Redeem the latest codes
We track active My Knife Farm codes for Gems, Luck boosts, and more so you can skip the slowest part of the early grind.
Learn the full game loop
From your first case pulls to endgame income, the beginner guide explains conveyors, economy, and what to do on day one.
Rarity, cases, and upgrades
See how knives, crates, and Gem upgrades work together, with strategies that line up with how Roblox sims usually scale.
How this site helps you
- Clear, bookmarkable pages for codes, the knife/tier list angle, and case opening strategy so you are not forced to dig through long videos every day.
- Frequent reminders to verify code rewards in-game, because simulators update often and third-party text can drift.
- Honest guidance for Discord: we explain how to find official community links without inventing a permanent invite that could break or mislead you.
What is My Knife Farm?
In broad terms, My Knife Farm is a knife-collecting farming sim on Roblox. You are not just clicking one button forever—you are buying cases, rolling knives, deciding what to place on the map, and turning those tools into a rising stream of money and Gem income. The presentation often looks like a modern tycoon, but the real hook is the chase for higher rarity, stronger mutations, and the satisfying jump when a good drop finally lines up with a Luck boost or a new case tier you finally unlocked.

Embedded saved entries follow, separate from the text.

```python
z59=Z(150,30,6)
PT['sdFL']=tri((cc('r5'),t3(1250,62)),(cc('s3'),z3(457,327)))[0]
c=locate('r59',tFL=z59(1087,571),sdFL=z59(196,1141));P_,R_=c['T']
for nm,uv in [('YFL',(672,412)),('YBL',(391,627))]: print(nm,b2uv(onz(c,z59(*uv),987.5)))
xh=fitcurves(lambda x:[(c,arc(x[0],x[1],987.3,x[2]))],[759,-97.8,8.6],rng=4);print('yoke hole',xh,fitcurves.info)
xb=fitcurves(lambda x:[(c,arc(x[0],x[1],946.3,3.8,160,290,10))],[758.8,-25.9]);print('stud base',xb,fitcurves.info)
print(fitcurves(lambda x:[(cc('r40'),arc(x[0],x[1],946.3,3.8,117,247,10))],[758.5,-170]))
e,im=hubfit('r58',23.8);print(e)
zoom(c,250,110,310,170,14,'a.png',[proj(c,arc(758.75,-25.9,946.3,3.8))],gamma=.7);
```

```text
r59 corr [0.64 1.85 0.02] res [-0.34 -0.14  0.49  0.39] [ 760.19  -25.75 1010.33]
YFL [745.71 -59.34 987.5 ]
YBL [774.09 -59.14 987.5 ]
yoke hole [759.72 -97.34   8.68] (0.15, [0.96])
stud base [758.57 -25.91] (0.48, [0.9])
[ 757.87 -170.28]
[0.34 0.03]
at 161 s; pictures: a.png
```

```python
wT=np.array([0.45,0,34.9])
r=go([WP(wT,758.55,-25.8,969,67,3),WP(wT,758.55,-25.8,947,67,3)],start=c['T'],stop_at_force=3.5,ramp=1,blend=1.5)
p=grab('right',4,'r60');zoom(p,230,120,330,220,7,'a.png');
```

Players search for the game under names like “my knife farm roblox” because the experience sits in a crowded category: idle income, gacha-style pulls, and constant small updates. That is exactly why a focused wiki still matters. Patch cadence, code drops, and community announcements can all move faster than a single YouTube video, so we keep pages structured the way a player actually searches: codes first, loop second, and long-term itemization third.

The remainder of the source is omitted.